时间差不多了,到了开早市的时候,又到了有人歇息有人忙碌的时间。
“是时候了,开门吧。”赵清河道。
店门打开,门外的人又是一阵骚动。
“开门了,终于开门了,等死个人了。”
“店家!我是第一个到的,我的茶!”
“明明是我,你这个人怎么这么不要脸。”
“你说谁不要脸呢你!”
“诶!你家掌柜的是不是真的和贾家大少爷有一腿!这么做他们家中的老父母知道吗?”
昨天就已经安排好所有事情,外面就交给下人们去操心,赵清河与贾柯坐在二楼摆上了棋盘,沈心砚闲来无事,跟着下人们出去忙活,下面的声音在二楼能听得一清二楚,二人脸上不住地直抽抽。
生意出奇的好,来的人里很多就是凑凑热闹,热闹凑了也会忍不住买上一些,济风瓷行的瓷器的确要比这琼州其他商铺卖的质量好上许多,而且无论从釉面的光滑程度,形状规格,叩弹发出的声音还是上面的花纹彩绘,都是本地瓷器无法比的。
赵清河给的定价是成本的一番,比本地瓷器的价格稍微高了一点点。
一百份茶叶提前打包好,每份半斤,很快就全部赠给了抢购瓷器的人,剩下的人没拿到,多少有些遗憾,虽说不是什么值钱东西,但是总觉得比别人少了些什么。
不知不觉,已经过了一个多时辰,太阳已经升得老高,温度提上来,晒得人们头顶冒烟,店里的伙计适时地抬出两个大桶来,里面盛着放过糖的井水,清冽甘甜。
“凡是在本店购买瓷器三十文以上者,可以来这里免费喝一碗糖水,消暑解渴。”
其实到了这个时候,很多人都是冲着瓷器来了,糖水只是起到一个推动作用,提起了大家的兴致。
赵清河与贾柯一局棋下了一半,菜鸡互琢,下得难舍难分,眼神中不时流露出原来你也这么笨的感叹。
素儿在底下帮着忙,兴致勃勃地跑上跑下汇报着情况,到中午已经卖店中瓷器的三分之一。
沈心砚忙碌了一早,肩膀酸疼,拿个凳子到贾柯旁边看二人下棋。
“累了?”贾柯一子落定,宠溺地看着沈心砚。
“是啊,原来数钱也会有数到烦的时候。”
二人愕然,随后反应过来又哈哈大笑。
赵清河算了算时间,已经过去三个时辰。
“行了,店门关上,不卖了。”他吩咐道,来买瓷器的人一直络绎不绝,都是琼州本地的人,买的都是平常家里用得到的普通器具,只要家里够用,很长一段时间就不会再买了,琼州再大也大不过波斯,波斯才是真正的大市场,赵清河真正想要留住的就是这些波斯人。

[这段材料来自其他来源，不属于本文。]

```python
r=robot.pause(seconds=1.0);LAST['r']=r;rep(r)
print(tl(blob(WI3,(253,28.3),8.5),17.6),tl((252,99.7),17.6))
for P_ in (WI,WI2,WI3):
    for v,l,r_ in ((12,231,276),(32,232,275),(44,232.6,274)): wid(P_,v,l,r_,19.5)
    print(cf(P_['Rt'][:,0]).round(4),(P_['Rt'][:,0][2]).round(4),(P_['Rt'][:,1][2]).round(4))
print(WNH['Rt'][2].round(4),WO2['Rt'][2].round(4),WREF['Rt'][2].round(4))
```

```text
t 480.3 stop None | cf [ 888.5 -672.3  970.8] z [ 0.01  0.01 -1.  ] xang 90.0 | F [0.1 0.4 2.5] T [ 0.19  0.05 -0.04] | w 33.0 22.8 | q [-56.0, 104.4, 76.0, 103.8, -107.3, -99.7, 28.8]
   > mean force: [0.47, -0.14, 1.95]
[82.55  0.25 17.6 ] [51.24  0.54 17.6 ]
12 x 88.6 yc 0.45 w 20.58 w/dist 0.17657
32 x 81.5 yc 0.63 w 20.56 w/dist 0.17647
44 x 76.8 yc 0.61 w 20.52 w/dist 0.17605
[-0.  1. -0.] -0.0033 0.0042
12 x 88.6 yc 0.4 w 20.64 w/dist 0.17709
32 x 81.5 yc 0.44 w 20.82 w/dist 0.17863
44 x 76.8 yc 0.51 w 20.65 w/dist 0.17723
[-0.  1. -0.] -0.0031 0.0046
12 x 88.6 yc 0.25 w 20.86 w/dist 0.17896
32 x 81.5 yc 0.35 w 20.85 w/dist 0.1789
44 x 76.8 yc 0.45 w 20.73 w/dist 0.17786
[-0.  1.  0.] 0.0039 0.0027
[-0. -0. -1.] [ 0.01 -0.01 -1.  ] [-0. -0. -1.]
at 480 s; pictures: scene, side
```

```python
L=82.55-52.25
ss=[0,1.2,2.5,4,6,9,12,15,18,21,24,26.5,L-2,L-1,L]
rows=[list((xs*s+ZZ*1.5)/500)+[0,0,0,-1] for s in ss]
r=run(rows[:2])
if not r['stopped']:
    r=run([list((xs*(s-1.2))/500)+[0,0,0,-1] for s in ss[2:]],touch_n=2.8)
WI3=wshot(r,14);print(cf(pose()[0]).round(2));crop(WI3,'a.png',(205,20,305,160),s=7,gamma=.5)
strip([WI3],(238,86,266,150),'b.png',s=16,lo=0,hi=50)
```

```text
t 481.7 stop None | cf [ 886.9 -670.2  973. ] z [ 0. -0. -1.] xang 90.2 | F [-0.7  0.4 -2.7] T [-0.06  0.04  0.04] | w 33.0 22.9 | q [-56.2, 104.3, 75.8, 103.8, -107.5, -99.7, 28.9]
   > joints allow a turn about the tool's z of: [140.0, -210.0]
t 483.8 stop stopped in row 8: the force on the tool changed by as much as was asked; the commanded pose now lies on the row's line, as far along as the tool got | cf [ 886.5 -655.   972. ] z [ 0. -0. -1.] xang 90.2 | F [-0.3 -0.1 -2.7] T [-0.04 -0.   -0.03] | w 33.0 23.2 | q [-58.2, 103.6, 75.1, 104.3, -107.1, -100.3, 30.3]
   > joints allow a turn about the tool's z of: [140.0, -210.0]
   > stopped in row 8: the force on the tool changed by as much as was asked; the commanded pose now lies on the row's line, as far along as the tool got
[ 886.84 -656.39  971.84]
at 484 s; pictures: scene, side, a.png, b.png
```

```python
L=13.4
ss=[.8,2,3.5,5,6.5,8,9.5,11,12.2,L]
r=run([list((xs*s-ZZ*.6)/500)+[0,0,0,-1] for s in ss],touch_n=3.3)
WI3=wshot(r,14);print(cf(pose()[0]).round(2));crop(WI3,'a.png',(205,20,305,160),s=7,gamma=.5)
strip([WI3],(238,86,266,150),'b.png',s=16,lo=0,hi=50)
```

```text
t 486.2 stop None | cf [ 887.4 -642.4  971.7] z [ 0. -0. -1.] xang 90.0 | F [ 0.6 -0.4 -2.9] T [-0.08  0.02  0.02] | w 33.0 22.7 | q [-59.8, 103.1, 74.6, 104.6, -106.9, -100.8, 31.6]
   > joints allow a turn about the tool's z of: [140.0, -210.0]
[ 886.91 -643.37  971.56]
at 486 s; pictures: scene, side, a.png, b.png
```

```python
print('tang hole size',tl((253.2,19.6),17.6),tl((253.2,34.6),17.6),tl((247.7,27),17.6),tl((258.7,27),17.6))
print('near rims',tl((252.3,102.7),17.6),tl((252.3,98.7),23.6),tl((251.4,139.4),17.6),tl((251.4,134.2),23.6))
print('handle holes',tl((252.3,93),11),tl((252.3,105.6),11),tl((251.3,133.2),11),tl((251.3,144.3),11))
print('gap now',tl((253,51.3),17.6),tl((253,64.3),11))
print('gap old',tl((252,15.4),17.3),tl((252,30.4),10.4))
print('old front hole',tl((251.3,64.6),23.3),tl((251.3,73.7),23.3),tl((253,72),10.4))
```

虽然不是很明白赵清河的意思,不过他的手段是看到了,以前开酒楼也不曾见过有这么多人,刚开张是一个原因,更重要的是在于赵清河的手段,亏本将茶叶送出去,算计精一些的商人都不会这么做。
伙计们不过问,拦住想要再进来的人,等店里最后一个人走后,将大门严严实实地关上,留下剩下的人再外面面相觑。